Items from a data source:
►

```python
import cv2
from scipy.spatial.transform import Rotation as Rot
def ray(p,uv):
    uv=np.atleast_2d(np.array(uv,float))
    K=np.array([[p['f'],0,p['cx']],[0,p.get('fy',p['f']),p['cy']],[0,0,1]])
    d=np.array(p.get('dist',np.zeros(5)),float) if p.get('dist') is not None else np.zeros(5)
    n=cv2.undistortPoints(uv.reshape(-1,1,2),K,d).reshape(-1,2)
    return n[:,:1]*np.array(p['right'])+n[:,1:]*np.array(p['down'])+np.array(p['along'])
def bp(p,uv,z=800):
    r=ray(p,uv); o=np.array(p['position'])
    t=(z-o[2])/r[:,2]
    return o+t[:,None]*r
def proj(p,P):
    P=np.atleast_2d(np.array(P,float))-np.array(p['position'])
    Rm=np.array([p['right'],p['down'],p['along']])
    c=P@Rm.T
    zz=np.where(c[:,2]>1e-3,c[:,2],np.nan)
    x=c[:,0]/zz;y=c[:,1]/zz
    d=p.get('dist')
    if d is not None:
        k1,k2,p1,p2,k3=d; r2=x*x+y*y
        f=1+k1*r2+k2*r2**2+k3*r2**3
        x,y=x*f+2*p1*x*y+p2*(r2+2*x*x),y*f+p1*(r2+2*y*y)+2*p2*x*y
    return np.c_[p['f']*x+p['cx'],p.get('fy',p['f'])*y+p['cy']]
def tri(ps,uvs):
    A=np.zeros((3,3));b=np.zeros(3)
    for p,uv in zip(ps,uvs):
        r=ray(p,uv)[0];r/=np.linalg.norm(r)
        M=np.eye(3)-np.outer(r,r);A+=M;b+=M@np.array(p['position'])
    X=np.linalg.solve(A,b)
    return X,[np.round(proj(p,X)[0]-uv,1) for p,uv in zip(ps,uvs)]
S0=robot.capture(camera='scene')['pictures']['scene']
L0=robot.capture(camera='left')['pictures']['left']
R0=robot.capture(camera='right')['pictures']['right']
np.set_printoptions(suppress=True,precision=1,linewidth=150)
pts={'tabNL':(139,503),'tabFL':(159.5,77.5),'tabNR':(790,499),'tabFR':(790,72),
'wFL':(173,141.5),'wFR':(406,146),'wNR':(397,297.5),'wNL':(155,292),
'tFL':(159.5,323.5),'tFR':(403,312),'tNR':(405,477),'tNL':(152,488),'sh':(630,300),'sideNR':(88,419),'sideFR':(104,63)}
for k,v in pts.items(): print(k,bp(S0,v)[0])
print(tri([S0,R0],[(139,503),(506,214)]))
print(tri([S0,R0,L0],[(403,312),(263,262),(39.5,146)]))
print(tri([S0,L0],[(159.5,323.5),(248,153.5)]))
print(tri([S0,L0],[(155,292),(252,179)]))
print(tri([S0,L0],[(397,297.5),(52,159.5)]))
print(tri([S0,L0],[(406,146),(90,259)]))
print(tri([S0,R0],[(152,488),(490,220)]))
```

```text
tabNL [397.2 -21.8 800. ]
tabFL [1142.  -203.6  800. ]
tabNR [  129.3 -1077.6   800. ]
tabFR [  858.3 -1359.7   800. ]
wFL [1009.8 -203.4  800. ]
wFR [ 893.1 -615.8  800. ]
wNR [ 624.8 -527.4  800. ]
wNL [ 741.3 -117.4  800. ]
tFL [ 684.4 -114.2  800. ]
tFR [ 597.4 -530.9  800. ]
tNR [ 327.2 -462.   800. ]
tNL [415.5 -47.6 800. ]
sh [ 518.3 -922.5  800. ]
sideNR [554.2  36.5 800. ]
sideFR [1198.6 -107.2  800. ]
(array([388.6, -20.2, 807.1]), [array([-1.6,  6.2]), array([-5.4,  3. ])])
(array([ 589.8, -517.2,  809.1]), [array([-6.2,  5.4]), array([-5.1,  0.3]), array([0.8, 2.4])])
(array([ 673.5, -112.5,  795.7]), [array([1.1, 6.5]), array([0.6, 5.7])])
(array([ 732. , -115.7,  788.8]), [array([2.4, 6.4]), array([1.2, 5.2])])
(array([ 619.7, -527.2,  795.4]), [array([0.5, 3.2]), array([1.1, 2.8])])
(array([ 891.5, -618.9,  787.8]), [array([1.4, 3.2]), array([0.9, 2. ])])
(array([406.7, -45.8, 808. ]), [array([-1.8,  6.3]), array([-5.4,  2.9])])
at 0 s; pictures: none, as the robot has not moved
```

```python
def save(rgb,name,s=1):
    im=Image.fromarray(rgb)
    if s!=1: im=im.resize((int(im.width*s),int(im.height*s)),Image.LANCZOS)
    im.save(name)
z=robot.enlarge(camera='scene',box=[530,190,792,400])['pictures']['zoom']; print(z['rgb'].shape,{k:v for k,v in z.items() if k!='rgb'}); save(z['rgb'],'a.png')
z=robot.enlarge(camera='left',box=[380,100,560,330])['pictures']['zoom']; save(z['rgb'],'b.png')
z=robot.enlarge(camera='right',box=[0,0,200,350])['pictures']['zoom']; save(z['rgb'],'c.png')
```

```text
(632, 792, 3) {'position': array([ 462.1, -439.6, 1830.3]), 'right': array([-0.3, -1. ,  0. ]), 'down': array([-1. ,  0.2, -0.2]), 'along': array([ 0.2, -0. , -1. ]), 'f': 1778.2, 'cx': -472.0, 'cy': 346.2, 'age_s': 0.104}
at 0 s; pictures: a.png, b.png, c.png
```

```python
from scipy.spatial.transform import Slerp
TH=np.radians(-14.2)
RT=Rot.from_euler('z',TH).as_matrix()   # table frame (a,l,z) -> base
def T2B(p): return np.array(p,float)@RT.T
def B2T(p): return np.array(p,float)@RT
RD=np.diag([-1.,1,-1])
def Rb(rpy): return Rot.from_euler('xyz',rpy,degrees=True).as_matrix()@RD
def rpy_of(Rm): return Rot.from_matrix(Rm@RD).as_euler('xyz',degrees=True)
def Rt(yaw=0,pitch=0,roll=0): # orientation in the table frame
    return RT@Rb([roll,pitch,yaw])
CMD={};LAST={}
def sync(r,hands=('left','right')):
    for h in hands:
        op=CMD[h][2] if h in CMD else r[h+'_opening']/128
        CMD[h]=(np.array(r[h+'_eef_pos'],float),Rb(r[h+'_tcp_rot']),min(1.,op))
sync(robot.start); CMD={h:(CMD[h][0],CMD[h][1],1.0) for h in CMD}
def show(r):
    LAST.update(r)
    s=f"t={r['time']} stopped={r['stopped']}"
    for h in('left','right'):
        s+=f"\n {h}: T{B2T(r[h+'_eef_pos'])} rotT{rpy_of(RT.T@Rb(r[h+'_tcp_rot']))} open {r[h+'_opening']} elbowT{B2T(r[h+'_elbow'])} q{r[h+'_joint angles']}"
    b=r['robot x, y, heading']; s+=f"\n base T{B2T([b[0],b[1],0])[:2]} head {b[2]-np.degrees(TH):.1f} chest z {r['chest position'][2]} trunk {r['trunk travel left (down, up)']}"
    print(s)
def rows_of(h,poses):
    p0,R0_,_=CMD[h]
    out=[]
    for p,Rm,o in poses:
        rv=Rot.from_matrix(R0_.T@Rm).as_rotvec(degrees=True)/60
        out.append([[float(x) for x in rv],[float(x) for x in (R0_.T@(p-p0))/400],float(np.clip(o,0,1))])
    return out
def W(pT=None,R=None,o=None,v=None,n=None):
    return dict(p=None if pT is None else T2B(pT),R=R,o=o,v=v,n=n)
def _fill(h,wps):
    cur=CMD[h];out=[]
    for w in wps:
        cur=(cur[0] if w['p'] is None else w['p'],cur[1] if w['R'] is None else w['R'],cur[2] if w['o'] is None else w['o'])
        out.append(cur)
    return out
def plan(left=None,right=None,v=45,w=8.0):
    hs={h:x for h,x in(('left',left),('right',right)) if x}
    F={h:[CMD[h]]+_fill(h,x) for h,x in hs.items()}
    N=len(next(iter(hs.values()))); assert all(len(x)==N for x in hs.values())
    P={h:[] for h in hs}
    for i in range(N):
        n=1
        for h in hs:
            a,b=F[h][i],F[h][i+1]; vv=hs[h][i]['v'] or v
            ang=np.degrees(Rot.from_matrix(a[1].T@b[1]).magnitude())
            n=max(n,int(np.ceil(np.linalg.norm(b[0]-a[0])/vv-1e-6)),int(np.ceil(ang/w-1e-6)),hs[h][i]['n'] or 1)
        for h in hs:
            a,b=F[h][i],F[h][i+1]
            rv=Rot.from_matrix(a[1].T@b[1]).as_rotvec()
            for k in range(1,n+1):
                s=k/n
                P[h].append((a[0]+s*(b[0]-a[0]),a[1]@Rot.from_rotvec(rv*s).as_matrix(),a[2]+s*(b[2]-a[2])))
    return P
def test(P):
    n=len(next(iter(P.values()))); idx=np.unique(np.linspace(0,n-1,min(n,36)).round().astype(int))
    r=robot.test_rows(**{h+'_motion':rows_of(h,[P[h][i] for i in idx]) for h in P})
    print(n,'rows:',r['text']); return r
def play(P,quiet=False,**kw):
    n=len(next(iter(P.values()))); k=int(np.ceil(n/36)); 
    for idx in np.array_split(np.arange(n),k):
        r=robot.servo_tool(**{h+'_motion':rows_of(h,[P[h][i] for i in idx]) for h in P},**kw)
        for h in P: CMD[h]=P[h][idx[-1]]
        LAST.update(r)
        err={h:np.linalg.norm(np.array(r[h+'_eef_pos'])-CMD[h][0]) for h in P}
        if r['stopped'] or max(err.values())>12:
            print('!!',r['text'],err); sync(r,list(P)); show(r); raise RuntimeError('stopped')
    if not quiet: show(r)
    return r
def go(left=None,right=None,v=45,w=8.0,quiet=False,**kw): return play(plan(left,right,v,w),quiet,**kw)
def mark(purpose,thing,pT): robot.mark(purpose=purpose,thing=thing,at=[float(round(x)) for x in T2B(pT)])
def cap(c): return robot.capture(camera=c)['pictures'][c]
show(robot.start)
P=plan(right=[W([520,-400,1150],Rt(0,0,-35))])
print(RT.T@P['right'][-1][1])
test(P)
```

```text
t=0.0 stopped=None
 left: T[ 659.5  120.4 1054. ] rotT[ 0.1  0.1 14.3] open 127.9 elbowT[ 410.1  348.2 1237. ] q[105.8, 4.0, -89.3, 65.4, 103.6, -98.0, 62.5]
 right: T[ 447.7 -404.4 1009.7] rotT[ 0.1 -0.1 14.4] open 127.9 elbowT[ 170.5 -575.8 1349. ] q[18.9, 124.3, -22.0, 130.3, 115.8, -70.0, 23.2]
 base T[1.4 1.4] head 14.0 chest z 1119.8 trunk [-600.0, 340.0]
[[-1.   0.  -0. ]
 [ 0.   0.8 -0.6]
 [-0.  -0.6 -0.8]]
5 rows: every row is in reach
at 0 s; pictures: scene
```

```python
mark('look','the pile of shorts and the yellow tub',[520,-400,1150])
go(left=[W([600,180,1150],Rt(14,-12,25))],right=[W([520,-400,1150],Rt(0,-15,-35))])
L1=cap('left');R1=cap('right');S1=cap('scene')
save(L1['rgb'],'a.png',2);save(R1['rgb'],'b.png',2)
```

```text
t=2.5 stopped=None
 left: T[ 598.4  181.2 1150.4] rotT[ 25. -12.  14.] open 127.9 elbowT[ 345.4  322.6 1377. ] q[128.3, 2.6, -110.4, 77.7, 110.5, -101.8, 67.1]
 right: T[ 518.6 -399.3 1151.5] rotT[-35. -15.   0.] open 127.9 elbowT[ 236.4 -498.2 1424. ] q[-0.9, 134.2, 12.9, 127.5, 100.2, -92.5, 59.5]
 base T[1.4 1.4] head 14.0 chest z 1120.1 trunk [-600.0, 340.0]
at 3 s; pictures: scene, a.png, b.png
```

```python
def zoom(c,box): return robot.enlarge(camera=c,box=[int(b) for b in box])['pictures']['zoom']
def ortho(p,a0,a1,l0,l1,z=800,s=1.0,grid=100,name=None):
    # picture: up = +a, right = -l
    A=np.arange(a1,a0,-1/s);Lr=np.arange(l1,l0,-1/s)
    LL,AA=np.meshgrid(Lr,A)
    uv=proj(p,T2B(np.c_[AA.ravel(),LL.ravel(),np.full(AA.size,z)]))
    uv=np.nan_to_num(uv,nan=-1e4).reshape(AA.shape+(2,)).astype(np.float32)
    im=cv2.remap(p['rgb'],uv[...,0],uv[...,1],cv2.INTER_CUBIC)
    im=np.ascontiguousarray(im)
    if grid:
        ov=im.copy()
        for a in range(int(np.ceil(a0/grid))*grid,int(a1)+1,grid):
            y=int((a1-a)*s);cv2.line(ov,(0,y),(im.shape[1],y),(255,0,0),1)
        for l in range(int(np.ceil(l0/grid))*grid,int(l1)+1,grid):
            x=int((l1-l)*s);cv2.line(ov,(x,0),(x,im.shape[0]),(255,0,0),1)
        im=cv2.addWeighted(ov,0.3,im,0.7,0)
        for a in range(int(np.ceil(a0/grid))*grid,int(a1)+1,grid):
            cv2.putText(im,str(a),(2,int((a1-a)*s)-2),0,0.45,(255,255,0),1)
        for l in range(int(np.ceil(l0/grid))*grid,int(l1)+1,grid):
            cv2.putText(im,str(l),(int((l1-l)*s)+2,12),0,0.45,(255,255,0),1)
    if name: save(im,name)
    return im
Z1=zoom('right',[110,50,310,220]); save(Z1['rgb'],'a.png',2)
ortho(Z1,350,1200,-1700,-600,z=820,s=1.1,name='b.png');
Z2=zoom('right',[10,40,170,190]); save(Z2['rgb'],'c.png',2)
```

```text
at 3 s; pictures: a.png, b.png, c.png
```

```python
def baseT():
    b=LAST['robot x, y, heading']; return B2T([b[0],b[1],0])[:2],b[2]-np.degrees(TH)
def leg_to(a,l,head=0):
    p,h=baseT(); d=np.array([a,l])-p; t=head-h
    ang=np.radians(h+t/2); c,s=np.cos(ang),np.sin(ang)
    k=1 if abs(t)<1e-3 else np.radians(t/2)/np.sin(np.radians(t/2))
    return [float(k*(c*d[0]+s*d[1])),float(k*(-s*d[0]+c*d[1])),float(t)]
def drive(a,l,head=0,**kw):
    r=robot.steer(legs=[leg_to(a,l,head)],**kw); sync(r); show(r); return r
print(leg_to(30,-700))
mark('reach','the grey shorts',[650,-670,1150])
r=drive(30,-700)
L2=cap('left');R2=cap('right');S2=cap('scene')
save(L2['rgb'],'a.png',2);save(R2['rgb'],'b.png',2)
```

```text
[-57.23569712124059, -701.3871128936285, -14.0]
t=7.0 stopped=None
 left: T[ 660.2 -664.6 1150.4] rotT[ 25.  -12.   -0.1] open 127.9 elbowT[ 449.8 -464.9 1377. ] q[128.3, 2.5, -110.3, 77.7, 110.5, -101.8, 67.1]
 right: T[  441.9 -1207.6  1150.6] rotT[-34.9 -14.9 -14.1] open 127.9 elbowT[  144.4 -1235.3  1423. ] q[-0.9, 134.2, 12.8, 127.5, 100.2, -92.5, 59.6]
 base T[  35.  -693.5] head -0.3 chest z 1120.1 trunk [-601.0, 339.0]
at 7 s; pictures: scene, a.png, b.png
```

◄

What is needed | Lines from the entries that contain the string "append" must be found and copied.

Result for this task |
        out.append([[float(x) for x in rv],[float(x) for x in (R0_.T@(p-p0))/400],float(np.clip(o,0,1))])
        out.append(cur)
                P[h].append((a[0]+s*(b[0]-a[0]),a[1]@Rot.from_rotvec(rv*s).as_matrix(),a[2]+s*(b[2]-a[2])))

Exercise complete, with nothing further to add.